Bunun üzerine küçük kuş konuşmaya başladı. "Sen haksızlık ettin, çünkü darağacına götürülen zavallı bir günahkârı mahkûm ettin! Bu yüzden Tanrı sana kızgın. Ama tövbe edersen ve işlediğin günaha pişman olduğunu söylersen seni affedecektir."
Aynı anda melek çıkageldi; elinde kuru bir dal tutmaktaydı. Keşişe: "Şu kuru dalı hep yanında taşıyacaksın, ta ki ondan üç tane küçük dal çıkıncaya kadar. Ama geceleri, uykuya yattığın zaman bunu başının altına koyacaksın! Ekmeğini kapı kapı dilenerek kazanacaksın; aynı evde bir geceden daha fazla kalmayacaksın. Tanrı'nın sana verdiği ceza işte bu" dedi.
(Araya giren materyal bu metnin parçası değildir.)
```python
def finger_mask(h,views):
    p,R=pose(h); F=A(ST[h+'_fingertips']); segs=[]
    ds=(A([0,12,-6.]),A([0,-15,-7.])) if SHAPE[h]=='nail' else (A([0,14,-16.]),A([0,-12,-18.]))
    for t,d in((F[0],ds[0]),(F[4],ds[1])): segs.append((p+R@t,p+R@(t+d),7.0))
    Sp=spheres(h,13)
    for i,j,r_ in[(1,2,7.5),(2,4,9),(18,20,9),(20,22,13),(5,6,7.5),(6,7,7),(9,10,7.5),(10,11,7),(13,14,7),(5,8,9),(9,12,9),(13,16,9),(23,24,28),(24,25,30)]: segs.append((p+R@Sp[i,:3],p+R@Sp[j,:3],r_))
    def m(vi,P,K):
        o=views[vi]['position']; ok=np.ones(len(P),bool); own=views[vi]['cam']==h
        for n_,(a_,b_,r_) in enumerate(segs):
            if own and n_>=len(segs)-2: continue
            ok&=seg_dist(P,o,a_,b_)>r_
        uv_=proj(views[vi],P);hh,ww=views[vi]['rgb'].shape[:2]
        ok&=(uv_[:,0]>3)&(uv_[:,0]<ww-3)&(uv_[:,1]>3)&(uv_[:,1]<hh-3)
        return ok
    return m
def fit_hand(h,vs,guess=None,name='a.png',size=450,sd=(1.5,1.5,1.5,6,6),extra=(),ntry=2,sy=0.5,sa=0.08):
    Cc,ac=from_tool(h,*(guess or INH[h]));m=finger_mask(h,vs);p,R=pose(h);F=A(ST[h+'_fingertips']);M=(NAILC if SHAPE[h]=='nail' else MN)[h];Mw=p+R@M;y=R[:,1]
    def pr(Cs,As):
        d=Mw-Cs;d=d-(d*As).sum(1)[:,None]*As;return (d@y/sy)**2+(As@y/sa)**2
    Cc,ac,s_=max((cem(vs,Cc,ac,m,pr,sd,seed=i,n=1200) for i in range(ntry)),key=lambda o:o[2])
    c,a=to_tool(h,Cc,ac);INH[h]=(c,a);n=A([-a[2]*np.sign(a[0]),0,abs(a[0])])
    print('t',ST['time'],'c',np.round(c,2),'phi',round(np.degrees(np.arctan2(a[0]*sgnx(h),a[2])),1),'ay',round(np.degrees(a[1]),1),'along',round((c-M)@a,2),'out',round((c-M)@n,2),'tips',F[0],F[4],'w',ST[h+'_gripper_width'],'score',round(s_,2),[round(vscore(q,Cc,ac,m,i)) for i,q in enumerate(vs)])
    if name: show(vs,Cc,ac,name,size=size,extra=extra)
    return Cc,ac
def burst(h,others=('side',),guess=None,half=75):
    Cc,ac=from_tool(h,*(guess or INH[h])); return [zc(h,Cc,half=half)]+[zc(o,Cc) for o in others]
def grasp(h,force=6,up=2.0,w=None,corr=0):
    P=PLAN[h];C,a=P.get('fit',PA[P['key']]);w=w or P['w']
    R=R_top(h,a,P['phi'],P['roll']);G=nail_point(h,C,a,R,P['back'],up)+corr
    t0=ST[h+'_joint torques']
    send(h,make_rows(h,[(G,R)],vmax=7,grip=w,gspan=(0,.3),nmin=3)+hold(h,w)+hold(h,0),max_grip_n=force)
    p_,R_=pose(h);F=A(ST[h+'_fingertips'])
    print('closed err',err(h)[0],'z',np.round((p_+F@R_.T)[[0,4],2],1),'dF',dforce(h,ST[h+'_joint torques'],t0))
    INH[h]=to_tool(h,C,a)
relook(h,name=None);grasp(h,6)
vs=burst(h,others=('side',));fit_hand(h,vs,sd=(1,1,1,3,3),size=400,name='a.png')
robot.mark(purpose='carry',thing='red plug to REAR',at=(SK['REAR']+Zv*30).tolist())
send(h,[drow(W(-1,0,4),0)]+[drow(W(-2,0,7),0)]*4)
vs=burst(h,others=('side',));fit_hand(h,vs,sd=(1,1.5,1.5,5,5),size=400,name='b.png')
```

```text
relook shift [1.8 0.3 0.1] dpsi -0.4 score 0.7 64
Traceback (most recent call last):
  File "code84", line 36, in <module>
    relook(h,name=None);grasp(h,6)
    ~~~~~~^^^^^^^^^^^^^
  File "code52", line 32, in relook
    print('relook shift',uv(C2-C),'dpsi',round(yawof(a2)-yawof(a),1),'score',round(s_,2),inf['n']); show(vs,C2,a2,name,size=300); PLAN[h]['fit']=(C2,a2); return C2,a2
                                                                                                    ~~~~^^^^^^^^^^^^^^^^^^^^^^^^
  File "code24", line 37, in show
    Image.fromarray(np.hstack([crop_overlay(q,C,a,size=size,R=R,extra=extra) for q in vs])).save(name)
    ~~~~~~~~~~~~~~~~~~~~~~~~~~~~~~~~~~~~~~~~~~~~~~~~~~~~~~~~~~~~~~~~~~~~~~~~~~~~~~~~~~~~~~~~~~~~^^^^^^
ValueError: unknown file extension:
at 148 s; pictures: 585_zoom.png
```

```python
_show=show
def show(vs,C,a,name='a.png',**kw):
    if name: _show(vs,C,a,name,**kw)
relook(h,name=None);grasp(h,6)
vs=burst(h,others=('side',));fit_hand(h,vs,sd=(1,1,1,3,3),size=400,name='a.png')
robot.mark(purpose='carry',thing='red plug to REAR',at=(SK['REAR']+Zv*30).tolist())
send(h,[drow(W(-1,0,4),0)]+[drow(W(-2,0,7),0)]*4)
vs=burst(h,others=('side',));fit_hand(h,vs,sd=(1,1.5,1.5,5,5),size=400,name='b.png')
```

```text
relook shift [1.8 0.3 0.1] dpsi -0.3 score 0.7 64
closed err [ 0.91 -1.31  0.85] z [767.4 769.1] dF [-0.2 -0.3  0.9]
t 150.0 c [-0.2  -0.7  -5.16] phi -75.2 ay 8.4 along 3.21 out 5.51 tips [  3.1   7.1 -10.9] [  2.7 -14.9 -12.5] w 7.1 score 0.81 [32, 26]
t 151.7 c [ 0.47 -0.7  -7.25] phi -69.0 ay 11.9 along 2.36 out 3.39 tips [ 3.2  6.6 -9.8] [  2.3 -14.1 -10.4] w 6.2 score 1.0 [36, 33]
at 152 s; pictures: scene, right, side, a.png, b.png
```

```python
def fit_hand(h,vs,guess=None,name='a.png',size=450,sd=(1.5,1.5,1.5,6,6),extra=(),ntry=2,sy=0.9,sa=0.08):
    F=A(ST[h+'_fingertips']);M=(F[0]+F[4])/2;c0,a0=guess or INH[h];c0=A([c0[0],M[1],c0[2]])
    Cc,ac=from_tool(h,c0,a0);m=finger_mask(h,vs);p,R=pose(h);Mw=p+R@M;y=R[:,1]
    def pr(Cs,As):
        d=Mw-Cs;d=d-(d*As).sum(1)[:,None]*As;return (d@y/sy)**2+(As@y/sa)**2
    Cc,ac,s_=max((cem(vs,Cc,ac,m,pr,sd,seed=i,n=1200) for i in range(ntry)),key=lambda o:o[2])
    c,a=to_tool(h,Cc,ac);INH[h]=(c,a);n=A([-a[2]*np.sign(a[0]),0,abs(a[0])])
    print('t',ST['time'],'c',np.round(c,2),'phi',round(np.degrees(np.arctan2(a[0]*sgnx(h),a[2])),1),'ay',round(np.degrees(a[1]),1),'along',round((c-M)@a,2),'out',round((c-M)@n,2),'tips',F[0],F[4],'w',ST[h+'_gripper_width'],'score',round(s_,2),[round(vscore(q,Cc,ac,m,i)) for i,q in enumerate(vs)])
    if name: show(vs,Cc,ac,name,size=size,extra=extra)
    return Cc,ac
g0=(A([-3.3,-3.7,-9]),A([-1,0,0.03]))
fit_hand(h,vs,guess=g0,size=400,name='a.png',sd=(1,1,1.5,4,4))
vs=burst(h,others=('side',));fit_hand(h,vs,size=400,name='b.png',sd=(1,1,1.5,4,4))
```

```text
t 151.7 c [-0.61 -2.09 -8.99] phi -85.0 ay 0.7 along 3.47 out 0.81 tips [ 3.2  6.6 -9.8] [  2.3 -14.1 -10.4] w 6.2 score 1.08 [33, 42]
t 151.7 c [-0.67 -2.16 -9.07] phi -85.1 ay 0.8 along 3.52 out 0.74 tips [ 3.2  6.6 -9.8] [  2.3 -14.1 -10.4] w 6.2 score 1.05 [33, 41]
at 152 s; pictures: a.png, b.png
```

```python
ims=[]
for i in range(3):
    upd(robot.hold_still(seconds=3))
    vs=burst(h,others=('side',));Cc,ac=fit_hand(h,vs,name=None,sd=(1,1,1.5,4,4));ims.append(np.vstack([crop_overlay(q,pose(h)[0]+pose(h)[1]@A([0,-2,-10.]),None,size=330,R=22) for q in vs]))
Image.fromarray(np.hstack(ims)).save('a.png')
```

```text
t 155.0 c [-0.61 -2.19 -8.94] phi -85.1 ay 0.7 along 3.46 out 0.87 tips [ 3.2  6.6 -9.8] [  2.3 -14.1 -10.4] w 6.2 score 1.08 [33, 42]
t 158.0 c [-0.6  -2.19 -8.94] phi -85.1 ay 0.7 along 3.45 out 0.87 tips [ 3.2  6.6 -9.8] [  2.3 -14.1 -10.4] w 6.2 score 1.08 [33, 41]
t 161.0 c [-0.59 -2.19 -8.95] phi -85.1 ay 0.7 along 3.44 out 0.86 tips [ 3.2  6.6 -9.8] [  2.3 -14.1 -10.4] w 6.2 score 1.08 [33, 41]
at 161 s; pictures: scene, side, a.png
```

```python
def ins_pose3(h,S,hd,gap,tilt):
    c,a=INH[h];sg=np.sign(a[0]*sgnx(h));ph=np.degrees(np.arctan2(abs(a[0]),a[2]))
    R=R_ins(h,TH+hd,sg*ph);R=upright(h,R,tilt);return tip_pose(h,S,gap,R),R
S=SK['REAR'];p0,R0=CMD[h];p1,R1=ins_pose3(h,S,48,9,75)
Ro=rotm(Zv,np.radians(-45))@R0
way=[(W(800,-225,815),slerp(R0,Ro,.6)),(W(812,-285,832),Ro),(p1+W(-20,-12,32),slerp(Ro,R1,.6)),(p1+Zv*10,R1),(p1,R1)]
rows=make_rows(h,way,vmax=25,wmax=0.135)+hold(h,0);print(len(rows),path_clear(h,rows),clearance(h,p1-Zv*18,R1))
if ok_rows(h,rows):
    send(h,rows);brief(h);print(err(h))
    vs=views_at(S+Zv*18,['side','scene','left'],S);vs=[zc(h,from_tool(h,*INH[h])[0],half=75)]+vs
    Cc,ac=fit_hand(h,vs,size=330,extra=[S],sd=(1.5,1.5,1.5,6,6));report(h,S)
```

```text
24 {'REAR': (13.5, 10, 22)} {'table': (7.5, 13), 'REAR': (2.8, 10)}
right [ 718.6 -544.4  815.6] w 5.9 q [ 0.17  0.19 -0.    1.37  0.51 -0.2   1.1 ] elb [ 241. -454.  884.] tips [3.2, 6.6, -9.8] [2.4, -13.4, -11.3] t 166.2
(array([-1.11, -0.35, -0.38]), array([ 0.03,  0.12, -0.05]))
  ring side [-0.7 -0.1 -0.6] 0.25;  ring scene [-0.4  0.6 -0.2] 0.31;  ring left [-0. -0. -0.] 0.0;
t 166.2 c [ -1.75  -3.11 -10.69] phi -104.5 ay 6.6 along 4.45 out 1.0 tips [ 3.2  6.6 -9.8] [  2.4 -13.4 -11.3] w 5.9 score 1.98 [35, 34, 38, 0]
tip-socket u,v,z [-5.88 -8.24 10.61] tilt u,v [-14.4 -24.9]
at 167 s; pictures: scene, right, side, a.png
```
Keşiş kuru dalı alarak uzun zamandır görmediği dünyaya döndü. Dilendiği her kapıdan kendisine verilen su ve yemekten başka hiçbir şey koymadı ağzına. Bazıları ona hiç yüz vermedi, bazı kapılar yüzüne kapandı; tek bir dilim kuru ekmek bile bulamadığı günler oldu.
Bir defasında sabahtan akşama kadar kapı kapı dolaştı; hiç kimse ona ne yiyecek verdi, ne de yatacak yer. Bunun üzerine ormana gitti, sonunda kendine hazır bir mağara buldu. içinde yaşlı bir kadın oturmaktaydı.
"İyi bayan, beni bu geceliğine evinde barındırır mısın?" diye sordu.
"Hayır, istesem de bunu yapamam! Uç tane oğlum var benim! Üçü de gaddardır; kapkaççılığı bitirip eve döndüklerinde seni görürlerse ikimizi de öldürürler" dedi kadın.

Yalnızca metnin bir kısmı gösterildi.